En mi interior algo se había
encendido, algo que sentía como obvio y primitivo pero que había
estado oculto hasta entonces. El reconocimiento de la soledad que
trasciende las relaciones sociales, de la individualidad
infinitamente desconocida para todos los demás, a veces incluso para
uno mismo. En el exterior algo se había apagado, las luces que
iluminaban el libro. Ya no lo veía, pero otra cosa llamó mi
atención: unas sombras de luz semi-danzantes, moviéndose unos
metros más allá.
Acercándome a esas figuras
descubro que me son familiares. Las observo más de cerca, quizás
con algo de temor, y descubro que son ellos, todos ellos.

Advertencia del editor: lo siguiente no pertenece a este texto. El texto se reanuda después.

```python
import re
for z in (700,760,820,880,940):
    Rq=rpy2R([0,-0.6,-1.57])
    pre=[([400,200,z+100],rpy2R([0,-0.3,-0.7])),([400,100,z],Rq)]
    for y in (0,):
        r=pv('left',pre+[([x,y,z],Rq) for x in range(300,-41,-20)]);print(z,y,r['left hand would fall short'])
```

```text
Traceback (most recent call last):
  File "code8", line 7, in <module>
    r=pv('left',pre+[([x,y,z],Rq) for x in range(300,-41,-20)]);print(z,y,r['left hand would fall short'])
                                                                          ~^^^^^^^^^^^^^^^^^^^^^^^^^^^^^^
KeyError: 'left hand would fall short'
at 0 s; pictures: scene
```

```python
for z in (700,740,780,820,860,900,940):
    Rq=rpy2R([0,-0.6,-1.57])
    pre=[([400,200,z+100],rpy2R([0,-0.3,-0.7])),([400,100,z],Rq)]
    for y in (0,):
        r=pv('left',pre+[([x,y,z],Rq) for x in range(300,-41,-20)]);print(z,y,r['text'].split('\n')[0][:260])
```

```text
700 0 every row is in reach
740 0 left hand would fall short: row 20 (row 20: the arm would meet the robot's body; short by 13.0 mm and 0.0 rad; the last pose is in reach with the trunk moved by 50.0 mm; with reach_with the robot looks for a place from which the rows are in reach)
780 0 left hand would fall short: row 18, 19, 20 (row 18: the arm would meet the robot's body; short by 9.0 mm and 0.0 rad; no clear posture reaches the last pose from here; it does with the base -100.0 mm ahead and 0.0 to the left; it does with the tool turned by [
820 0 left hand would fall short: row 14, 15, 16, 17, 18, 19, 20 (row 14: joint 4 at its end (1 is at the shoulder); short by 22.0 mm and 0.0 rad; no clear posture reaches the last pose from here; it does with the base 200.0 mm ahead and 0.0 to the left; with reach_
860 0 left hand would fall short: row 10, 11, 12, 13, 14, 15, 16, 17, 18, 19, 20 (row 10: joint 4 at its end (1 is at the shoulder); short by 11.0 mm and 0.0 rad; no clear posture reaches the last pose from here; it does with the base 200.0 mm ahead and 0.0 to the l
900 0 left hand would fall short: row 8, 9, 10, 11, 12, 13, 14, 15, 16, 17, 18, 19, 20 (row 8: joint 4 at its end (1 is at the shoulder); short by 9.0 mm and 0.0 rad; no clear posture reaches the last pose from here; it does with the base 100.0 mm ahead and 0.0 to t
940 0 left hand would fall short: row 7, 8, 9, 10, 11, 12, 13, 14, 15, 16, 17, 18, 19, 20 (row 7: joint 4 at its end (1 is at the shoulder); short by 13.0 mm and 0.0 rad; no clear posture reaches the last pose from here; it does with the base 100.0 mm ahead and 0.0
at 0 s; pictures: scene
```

Los
conozco, claro. Intento dirigirme a alguno en concreto, pero no me
hacen caso, me miran y veo cómo su rostro cambia cien veces en el
mismo instante. Intento hablar más fuerte, más claro, pero nada
funciona. El ritmo de su movimiento aumenta, sus caras son
irreconocibles debido a la velocidad del cambio. De repente, todo
cesa. Ellos se paralizan, cada cambio acaba, y yo abro los ojos.
Y vuelves a estar ahí. Es
lo primero que veo cuando regreso al camino, a ti. Tus ojos están
tristes, mirándome fíjamente pero evitando mi mirada, preguntándose
"por qué". Agacho la cabeza y te abrazo. Un abrazo largo,
firme y aclarador. Pienso si existe la posibilidad de enseñarte lo
que he visto y río amargamente, por dentro. Te observo y tu rostro
quema ese amargamiento, dejando solo la risa.
Poco después, de la mano,
comenzamos a caminar otra vez, junto con las hojas y la niebla. Nos
hacemos preguntas y las intentamos responder, agradecidos de tenernos
para ello. No nos cansamos de seguir la línea recta que lleva al
horizonte. Nuestros dedos se entrelazan más firmemente que nunca.